Relaxed too soon. From the dark maw of a court behind me and to my left, I heard the sudden scrape of feet moving with instant and urgent purpose. Alarmed, I turned quickly – my hand already reaching for the hilt of the rapier on my left side. I could see death’s avaricious smile in the curved arc of a blade shining faint in the dim lamplight as it slashed at me. I have done much playing at fencing, the clash of swords being an aphrodisiac to any audience. On the stage, though, the steps of that dance are predetermined. Now, for the first time, I would step to its tune for mortal stakes.

D (&K): In the spirit of “Inside the Actor’s Studio” and the Bernard Pivot questions asked of every guest, we have our own set of questions we ask of every interviewee.

When did you finally say, “Yeah… I’m gonna write stuff for a living. And it will be AWESOME.”

DO: For a living? Dude, unless you’re talking about my day job, you’ve got me confused with somebody who gets bigger advance checks.

D (&K): What has been your favorite moment in writing so far? The moment that when you read it on the page, you smiled and said, “That was so cool!”

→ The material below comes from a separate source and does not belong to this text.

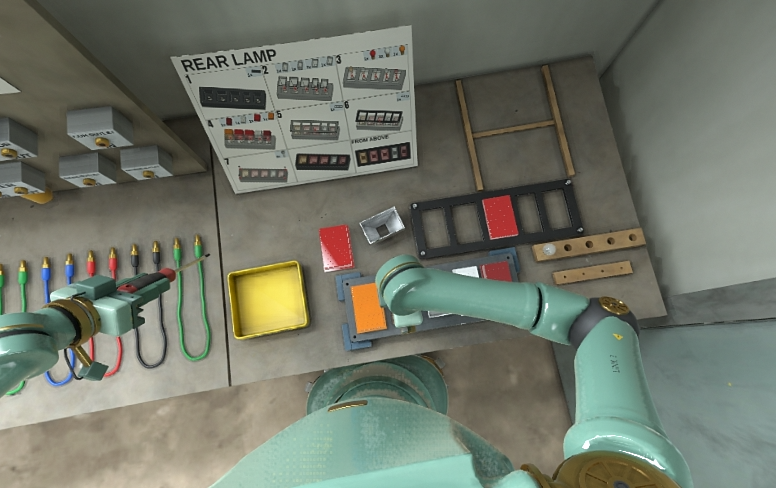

DO: I’m always pin-balling between moments of irrational elation where I’m rubbing my hands with glee, imagining I’ve birthed a moment of literary immortality and moments of eviscerating self-loathing in which I’m shocked that even the accountants can read the drivel I’m excreting. But I distinctly remember the night I put the period after the last word of the last sentence of the last chapter of PENANCE. After all the years of fucking around, I’d finished a novel. Didn’t know if it would get published or if anyone other than me would ever read the damn thing, but it was done and I knew in my heart I’d paid for worse books.

D (&K): What was the moment that made you say, “Writing books is amazing”?

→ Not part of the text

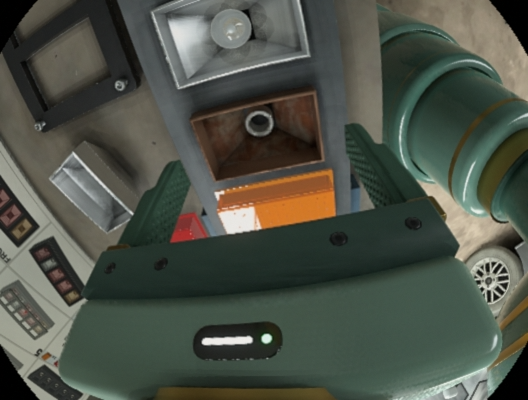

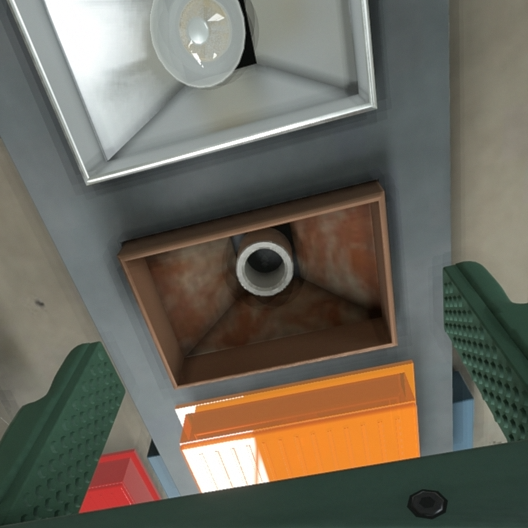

DO: Isn’t that the same question? Trying to trip me up? See if my answers match? Huh? You’re taping this, aren’t you? Got a camera running behind that mirror? Maybe I need my lawyer.

D (&K): Our standard Beatles or Rolling Stones question: Hammett or Chandler?

DO: James M. Cain.

D (&K): Parting thoughts?

DO: Nice shirt, Malmon.

1 Newspaper. For you young punks, back in the mists of antiquity before the interwebs ruined everything, the day’s news was printed on these big, flimsy sheets of paper. Even the daily version came in sections – you’d have your national/international front section, a local section, a feature section, a sports section, a business section. Ads sprinkled in, big run of classifieds in the back. Kids would bind the whole thing up with rubber bands and then ride around on bikes and fling the news on to your porch. Or you’d pick one up at the train station on your way in to work. Part of the democratization of the American experience, everybody sharing a common source of news, back before we all disappeared down our own self-selecting rabbit holes where we’re never exposed to any opinions that don’t agree with our own. I miss newspapers. Yeah, I know, they still publish them. But have you seen what they’ve become? All thy greatness shrunk to this little measure.

2 – To believe in God and to fight for him. The motto always confused me. I mean if there’s one guy that can handle his on beefs, it’s the Almighty. Just ask the good people of Sodom.